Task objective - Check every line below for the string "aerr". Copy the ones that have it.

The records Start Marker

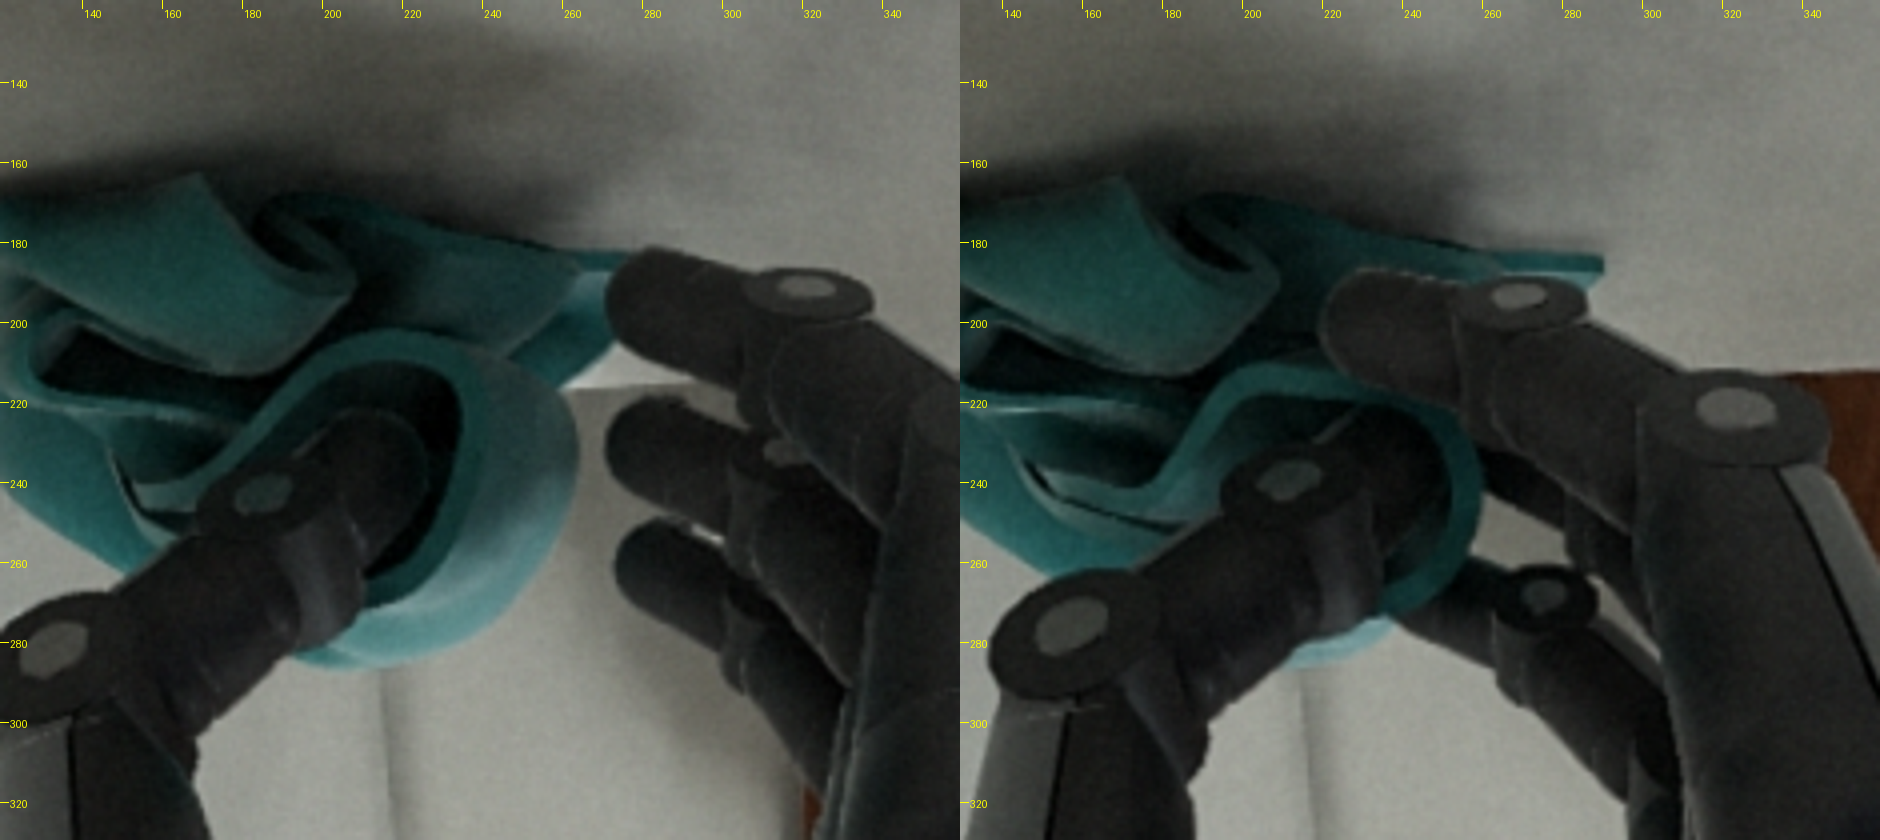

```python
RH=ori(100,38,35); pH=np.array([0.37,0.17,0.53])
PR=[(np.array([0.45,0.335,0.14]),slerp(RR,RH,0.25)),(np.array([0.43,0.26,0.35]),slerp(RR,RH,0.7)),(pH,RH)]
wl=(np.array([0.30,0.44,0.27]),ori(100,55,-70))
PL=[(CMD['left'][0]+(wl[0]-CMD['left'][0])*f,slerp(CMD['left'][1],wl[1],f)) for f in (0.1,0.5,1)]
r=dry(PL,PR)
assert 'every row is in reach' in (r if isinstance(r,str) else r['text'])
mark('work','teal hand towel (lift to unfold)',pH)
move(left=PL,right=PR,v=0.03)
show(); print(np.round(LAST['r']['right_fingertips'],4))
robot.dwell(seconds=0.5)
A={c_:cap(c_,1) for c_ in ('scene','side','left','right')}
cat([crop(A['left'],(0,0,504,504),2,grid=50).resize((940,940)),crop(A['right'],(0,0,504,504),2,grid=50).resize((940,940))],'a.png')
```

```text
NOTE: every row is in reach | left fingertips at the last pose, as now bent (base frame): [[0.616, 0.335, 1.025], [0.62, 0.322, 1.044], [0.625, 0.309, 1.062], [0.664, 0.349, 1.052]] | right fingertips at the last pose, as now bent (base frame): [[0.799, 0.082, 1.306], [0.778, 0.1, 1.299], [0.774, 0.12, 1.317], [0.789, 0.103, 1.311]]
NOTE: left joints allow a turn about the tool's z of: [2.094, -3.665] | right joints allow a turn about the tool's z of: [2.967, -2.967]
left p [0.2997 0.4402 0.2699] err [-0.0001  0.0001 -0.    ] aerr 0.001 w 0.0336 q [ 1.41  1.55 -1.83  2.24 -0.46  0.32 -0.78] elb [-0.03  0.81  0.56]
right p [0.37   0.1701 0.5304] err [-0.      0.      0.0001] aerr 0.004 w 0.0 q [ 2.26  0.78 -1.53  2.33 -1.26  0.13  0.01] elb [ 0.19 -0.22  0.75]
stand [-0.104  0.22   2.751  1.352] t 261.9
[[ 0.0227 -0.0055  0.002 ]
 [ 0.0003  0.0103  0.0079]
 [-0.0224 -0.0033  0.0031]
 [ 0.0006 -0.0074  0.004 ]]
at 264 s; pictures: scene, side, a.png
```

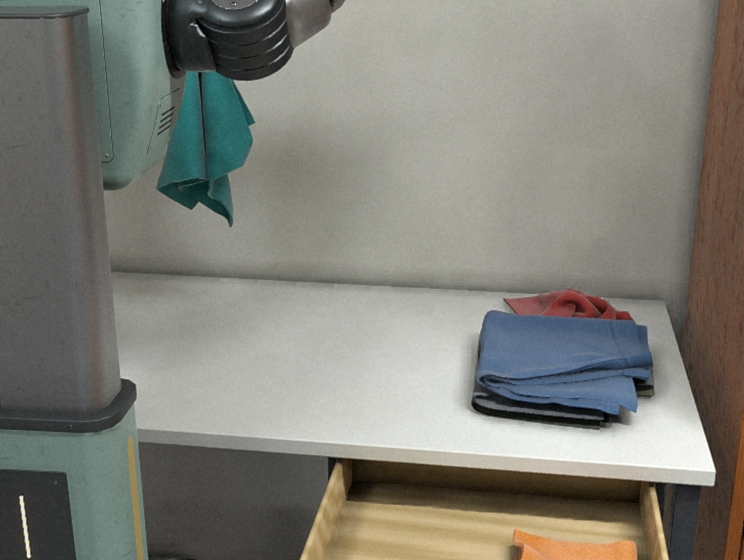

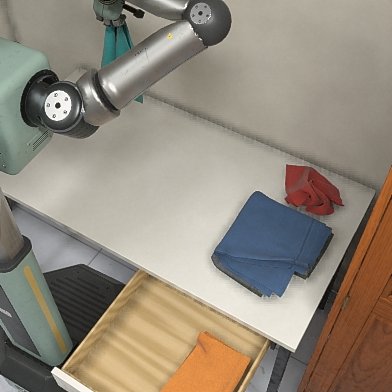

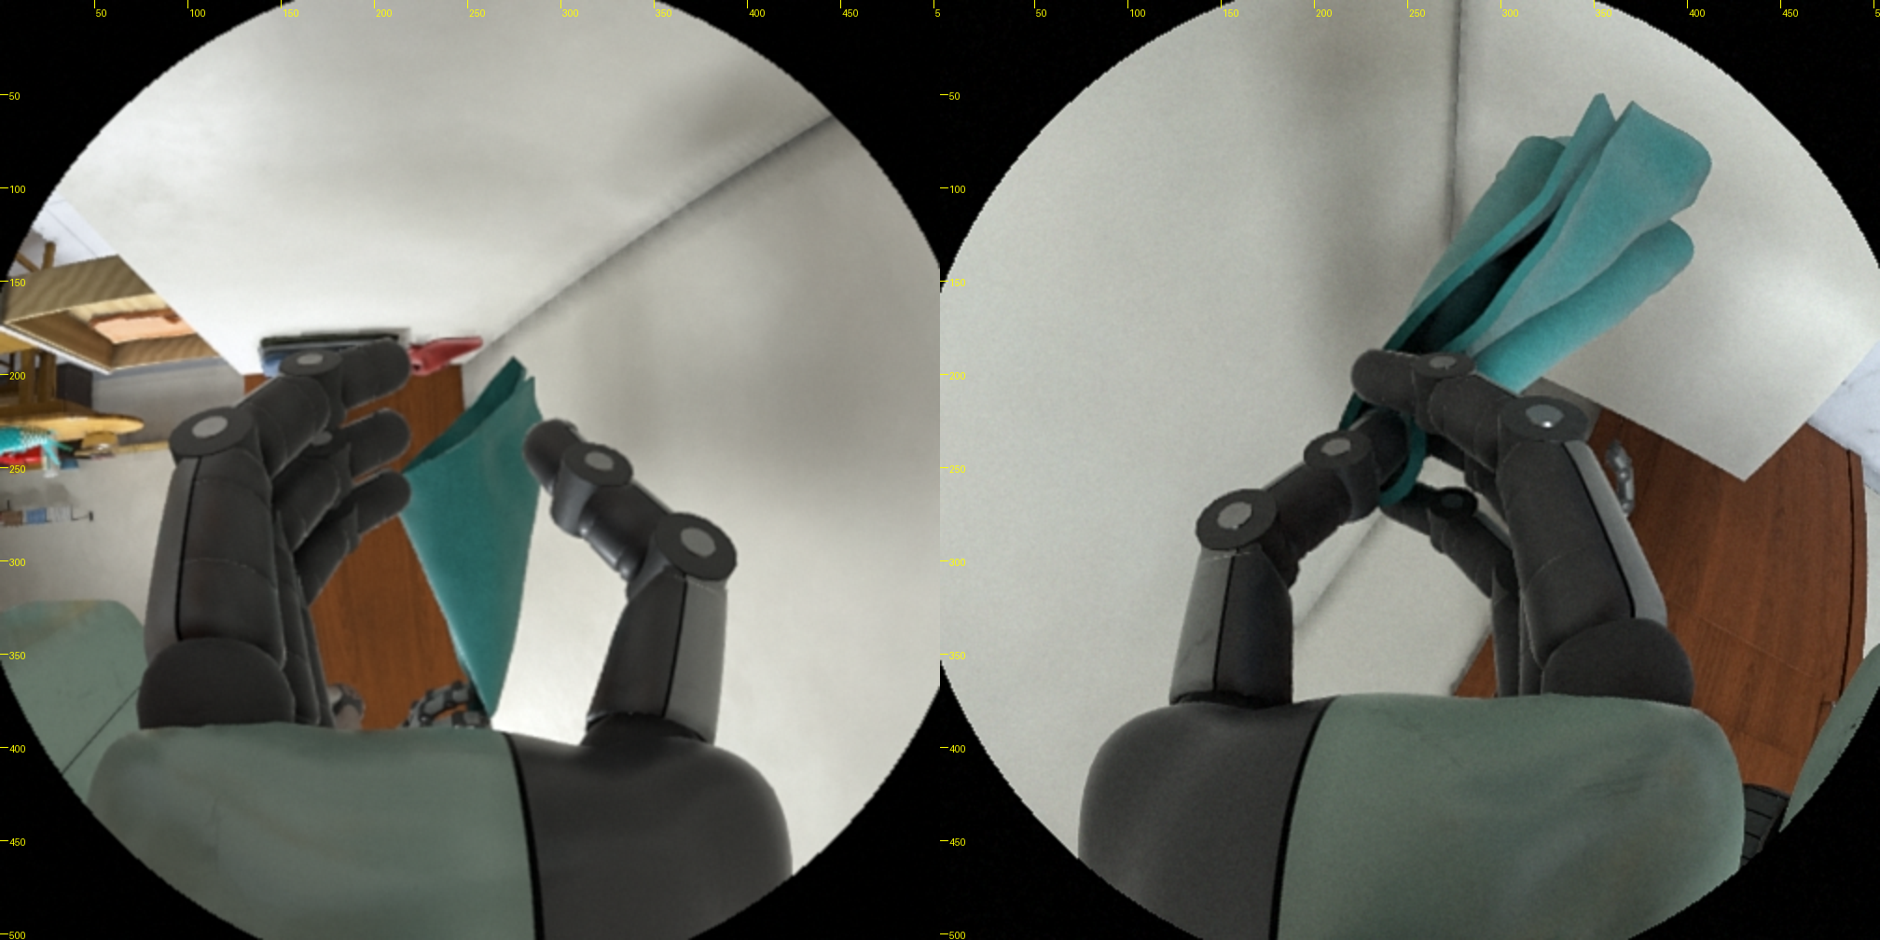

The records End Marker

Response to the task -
left p [0.2997 0.4402 0.2699] err [-0.0001  0.0001 -0.    ] aerr 0.001 w 0.0336 q [ 1.41  1.55 -1.83  2.24 -0.46  0.32 -0.78] elb [-0.03  0.81  0.56]
right p [0.37   0.1701 0.5304] err [-0.      0.      0.0001] aerr 0.004 w 0.0 q [ 2.26  0.78 -1.53  2.33 -1.26  0.13  0.01] elb [ 0.19 -0.22  0.75]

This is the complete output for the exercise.